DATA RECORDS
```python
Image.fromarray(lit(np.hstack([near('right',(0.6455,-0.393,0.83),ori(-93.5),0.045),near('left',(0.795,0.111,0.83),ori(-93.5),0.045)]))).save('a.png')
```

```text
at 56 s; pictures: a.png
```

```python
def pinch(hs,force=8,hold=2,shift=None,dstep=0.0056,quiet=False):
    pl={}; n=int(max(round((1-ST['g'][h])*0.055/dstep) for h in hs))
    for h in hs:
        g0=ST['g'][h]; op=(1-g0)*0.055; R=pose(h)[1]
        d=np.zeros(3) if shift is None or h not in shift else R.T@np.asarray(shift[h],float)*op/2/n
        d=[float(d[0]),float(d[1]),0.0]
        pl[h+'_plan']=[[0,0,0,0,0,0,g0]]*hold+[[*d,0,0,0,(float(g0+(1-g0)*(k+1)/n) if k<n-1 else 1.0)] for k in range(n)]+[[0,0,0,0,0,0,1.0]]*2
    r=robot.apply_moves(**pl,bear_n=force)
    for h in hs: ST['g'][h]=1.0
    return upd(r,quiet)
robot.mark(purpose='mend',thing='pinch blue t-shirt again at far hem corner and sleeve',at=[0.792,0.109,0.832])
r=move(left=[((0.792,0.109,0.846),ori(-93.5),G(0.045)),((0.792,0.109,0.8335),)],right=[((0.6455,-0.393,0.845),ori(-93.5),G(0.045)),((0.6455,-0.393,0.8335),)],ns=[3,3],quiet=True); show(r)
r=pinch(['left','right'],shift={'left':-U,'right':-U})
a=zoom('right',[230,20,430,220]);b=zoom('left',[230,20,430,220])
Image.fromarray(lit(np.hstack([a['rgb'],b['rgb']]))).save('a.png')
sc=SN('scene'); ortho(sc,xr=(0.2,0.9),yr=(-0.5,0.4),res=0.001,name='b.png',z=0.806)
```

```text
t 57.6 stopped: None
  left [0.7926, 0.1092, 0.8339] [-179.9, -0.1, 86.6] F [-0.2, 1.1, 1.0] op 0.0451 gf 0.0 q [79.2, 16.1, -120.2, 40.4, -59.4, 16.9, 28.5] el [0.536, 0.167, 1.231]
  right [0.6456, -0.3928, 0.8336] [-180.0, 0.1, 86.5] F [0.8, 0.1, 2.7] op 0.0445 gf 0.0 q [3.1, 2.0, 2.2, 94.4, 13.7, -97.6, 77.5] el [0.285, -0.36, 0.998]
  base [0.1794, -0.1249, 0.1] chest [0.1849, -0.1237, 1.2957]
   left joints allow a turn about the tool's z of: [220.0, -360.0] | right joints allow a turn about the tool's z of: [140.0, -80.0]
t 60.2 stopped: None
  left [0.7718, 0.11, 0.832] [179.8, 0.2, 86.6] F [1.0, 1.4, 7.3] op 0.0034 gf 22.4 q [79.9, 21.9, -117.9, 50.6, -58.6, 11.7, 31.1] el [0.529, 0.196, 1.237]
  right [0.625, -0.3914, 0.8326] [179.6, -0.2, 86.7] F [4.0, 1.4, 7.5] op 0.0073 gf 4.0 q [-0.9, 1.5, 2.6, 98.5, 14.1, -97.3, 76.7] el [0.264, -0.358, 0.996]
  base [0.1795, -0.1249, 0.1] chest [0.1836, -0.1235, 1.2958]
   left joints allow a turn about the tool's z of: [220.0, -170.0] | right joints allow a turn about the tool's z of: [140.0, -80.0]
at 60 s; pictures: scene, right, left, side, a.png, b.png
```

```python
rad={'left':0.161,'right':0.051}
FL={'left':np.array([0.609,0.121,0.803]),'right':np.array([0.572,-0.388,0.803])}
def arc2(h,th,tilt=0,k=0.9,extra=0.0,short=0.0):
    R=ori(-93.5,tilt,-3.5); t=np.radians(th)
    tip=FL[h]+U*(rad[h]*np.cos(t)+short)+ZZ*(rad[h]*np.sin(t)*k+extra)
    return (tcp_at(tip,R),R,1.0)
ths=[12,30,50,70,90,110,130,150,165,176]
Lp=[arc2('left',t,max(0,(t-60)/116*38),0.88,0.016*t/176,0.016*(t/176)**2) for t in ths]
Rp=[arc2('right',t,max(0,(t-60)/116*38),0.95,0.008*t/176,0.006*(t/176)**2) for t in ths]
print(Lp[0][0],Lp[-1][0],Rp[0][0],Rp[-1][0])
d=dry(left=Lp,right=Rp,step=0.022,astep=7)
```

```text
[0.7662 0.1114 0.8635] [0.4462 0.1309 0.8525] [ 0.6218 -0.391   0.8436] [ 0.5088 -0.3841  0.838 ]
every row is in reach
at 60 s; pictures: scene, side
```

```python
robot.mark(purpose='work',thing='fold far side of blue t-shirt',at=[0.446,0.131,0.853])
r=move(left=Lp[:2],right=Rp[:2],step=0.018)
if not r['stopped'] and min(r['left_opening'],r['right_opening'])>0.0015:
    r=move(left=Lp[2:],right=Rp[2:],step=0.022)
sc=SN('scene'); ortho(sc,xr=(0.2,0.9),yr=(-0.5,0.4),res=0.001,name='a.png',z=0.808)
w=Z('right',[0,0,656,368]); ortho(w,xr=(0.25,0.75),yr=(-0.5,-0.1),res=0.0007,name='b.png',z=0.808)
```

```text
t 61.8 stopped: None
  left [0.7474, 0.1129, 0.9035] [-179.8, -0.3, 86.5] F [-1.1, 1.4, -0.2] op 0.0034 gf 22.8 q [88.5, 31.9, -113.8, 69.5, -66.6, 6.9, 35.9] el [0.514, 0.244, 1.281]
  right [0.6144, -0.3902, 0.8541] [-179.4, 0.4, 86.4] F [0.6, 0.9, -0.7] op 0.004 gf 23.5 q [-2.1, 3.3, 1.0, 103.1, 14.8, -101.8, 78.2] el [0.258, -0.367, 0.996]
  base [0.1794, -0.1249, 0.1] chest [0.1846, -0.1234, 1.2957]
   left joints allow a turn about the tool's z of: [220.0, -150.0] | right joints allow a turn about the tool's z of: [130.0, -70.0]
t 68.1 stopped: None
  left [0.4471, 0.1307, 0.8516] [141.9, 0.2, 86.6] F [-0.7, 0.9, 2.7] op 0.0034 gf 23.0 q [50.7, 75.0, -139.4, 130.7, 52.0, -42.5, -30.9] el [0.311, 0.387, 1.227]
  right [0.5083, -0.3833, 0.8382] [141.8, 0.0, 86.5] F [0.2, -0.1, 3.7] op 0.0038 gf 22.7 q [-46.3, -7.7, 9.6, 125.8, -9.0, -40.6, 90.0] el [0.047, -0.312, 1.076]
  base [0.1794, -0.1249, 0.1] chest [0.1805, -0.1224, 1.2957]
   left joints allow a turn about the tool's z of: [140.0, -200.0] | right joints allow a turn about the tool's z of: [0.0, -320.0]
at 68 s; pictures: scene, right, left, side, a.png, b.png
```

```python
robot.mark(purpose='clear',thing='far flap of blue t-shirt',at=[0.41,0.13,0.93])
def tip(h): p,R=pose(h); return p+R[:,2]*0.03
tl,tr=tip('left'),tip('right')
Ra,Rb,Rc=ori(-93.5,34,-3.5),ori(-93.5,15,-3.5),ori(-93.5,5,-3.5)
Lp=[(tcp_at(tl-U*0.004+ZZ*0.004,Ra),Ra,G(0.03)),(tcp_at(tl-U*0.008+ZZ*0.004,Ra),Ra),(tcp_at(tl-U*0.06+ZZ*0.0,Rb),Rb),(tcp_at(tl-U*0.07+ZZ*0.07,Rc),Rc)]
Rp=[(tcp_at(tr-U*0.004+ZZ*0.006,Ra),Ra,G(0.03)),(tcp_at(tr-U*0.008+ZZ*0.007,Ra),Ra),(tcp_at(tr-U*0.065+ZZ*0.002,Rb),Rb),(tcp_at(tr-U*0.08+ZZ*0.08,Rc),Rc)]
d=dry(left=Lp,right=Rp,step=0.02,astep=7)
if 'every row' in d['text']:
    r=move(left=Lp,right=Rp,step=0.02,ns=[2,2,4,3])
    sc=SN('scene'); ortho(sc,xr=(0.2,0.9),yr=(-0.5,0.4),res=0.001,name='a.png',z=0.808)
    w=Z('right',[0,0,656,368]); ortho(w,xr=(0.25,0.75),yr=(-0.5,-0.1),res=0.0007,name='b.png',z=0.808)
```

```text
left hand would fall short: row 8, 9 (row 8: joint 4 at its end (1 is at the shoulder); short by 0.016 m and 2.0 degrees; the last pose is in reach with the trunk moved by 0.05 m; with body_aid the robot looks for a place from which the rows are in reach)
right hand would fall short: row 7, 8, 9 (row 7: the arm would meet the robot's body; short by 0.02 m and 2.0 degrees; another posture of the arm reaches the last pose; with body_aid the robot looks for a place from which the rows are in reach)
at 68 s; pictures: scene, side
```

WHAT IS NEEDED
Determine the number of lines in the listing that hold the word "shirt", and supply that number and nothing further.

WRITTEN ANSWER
3